Pretty soon, you’ll be using phrases like, “gran fondo, anyone?”

Varn Park ride – rescheduling

After a long debate with myself, I’ve decided to move up the date of my English century ride to Varn Park to this November. I’ll probably make this ride before Thanksgiving Day, but no exact date is set as of now. I really underestimated myself and the improvement I’d undergo and thought March would be my pace. The metric century I completed really opened my eyes though.

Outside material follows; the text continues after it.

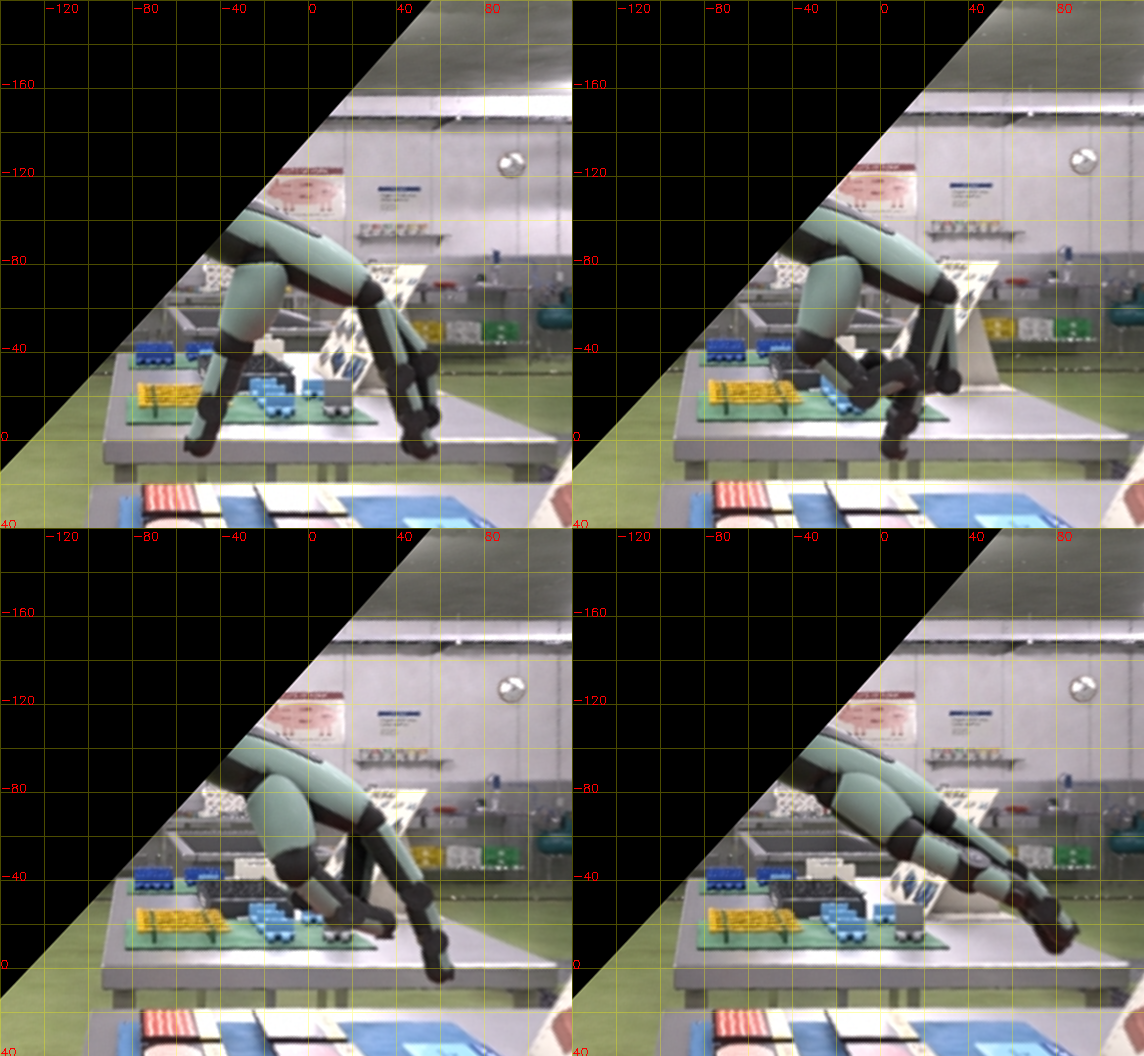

I’ve also changed the route a bit, mostly in The Villages, but I’ll also be spending more time on the famed A1A for some amazing ocean views. These changes make the route 103 miles (previously 92), to make it a true English century.

Smorgasbord of thoughts.

I know I haven’t posted in a little while. What can I say? I’ve been trying to ride as much as possible.

The rides

I’ll just make this a quick listing of my rides lately and point out a few things about my riding, so I can go out on the saddle again this morning.

Sept. 18 – ride 1

  • 19.43 miles, 1:00:10
  • 19.37 mph average speed
  • 25.22 mph max speed
  • 166 bpm average heart rate
  • 179 bpm max heart rate

Sept 20 – ride 2

  • 32.66 miles, 1:46:22
  • 18.42 mph average speed
  • 31.1 mph max speed
  • 160 bpm average heart rate
  • 181 bpm max heart rate

Sept 20 – ride 3

  • 19.49 miles, 1:02:15
  • 18.79 mph average speed
  • 24.84 mph max speed
  • 162 bpm average heart rate
  • 177 bpm max heart rate

The things that most speak to me about these rides, is surprisingly not the speed, but my average heart rates. Similar ride lengths and routes used to yield 174 average and 193 max, fairly frequently, indicating that I was overworking my body. On the flip side, the same routes also yielded much lower averages and maxes even earlier than that, indicating that I hit the wall pretty hard in the past.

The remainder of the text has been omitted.